2009 is not yet over and we are enjoying it together. Though we’ve already had major fights a huge chunk of the half year, I know we’ll share a lot more happier years together. Let’s make more lasting memories.
I love you, hon. Happy 2nd year together.
This Could Be Quarter Life Crisis
I’ve been wandering aimlessly for quite some time now. Drifting from place to place, clique to clique, job to job, dream to dream. If you ask me now what I would like to be someday, I can give you an answer right away. But ask me how I see myself in a few years’ time, I would have a hard time, possibly a long time, before I give you a lousy answer.
I am half-optimist, half-pessimist: I look into the future with both fear and excitement. Right now, however, I’m having a hard time looking at the future with a positive outlook. Everything seems vague, bleak, undefinable, unattainable. About a month ago, I took an exam in Cebu that could change my career path. To tell you honestly, I felt unprepared. I was pre-occupied with the primary reason we went there: my boyfriend’s birthday. I remember I was more excited to check out the club near the place we were staying at than wake up early for my exam the following morning. Of course, I didn’t party but I still slept late. I reached the examination place early (it was 10 minutes away), but had to go back because I left my IDs and pencils. Talk about knowing my priorities.
More than a week ago, I celebrated my 24th birthday by partying with friends and burning money on alcohol. I could have done much more with the money I’ve spent on damn expensive bar drinks, but I can’t really complain for the happy memories I’ve shared with my friends. Of course, there’s nothing really wrong with having crazy fun, but at 24, I am a bit exhausted. At this age, I should have set my priorities straight, followed-through on my life-long plans, and work on becoming a better person—not just for myself, but for the people around me as well. I know I’ve been saying this for quite some time now, to the point that I’m repeating myself, but I have yet to really work on it.
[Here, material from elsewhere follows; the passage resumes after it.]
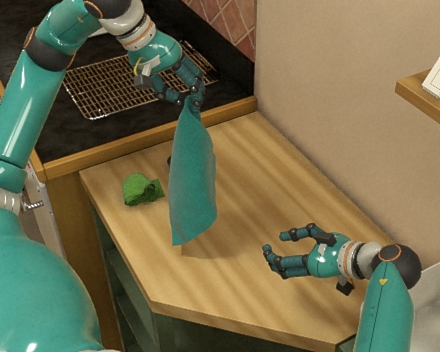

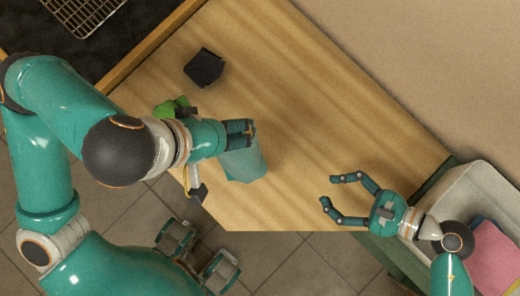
Last Sunday, I was about to sleep after a long night of hanging out with some friends, when I couldn’t resist asking my boyfriend, who was more than ready to sleep, a very simple yet powerful question: do you love me? Of course I know the answer, but I wanted to hear him say it. Something quite unexplainable just tugs at my heart every time I hear him say those magic words with utmost honesty. That night, however, I asked him because I was bothered by the end of a lovely relationship his best friend had with a girl we had grown to treasure. Apparently, his best friend has grown tired of this girl and dumped her for another girl just like that. What’s worse, he’s been seeing the other girl before he even broke up with her. Some people never learn to be content, look at the bigger picture, and make things work while hoping to be better. It scared me for a while to realize that it could happen to us too,with all the fights we’ve had concerning (rather bland and insipid) third parties. Pessimistic yes, and after two years, it still scares me.
But it’s not just about love and relationships. At 24 and less than a quarter of my life plans realized, I have every reason to be pessimistic. When I entered adulthood, I thought things would be so much simpler: I’d be earning my own money and spending it as I please, my parents would stop constantly watching my back, and I’d be able to do things the way I want to. I like who I am right now, but I can’t deny that I feel a growing disappointment take over my (half) optimism. I’m tired of waiting for things to happen, but I don’t want to rush because I don’t know where I’m going next. I’m more than ready to give up the luxuries afforded the youth, but I can’t seem to start fully taking responsibility for my actions. I still somehow feel lost, more than I would like to acknowledge.
This could be quarter life crisis. I just hope it’s only as fleeting as my pre-breakfast mood.